ACLU sues U.S. bishops over policy forbidding Catholic hospitals from doing abortions
DETROIT, MI, December 3, 2013 (LifeSiteNews.com) – On Monday, the American Civil Liberties Union (ACLU) opened a new front in the culture wars with a lawsuit against the United States Conference of Catholic Bishops’ (USCCB) alleging that the USCCB’s directives prohibiting abortions in Catholic hospitals are equal to medical negligence.
The lawsuit focuses on the case of Tamesha Means, who in 2010 was brought to Mercy Health Partners, a Catholic-affiliated hospital in Muskegon County, Michigan after her water broke at 18 weeks.

In the lawsuit, Means claims she visited Mercy three times after her water broke, and that by the third visit she had an infection, but the hospital tried to discharge her anyway. During the discharge she began to give birth, at which point she was treated. The baby died shortly after birth.
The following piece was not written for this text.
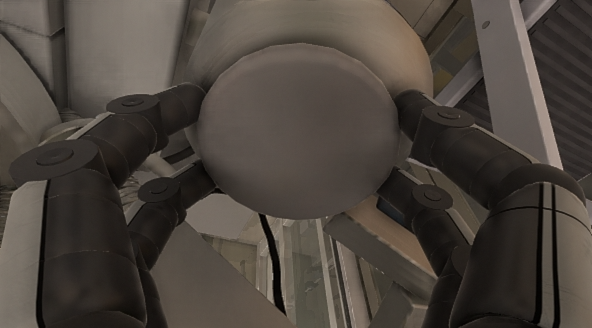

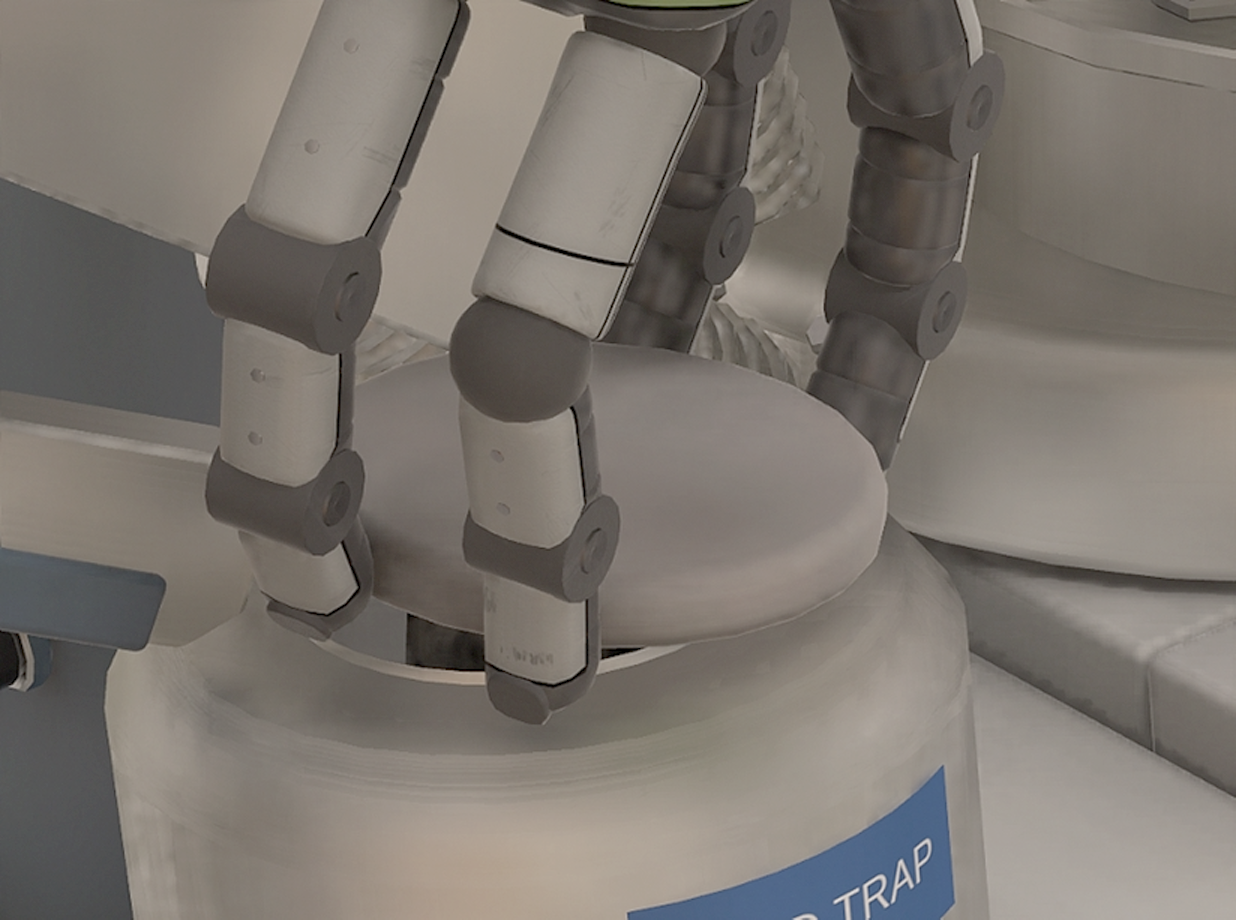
The ACLU claims that the appropriate care in the case would have been to induce labor to avoid the chance of infection, since the baby had a slim chance of survival. But because of the USCCB’s Ethical & Religious Directives for Catholic Health Care Services, it claims, the hospital was prevented from treating Means in the proper way. Because Means’ baby was pre-term, inducing labor would have virtually ensured the death of the child.
The USCCB’s directives state that “abortion…is never permitted. Every procedure whose sole immediate effect is the termination of pregnancy before viability is an abortion…” The lawsuit is targeting the USCCB, not Mercy. It also names as defendants the current and two former chairs of the Catholic Health Ministries, which requires Mercy to abide by the Religious Directives.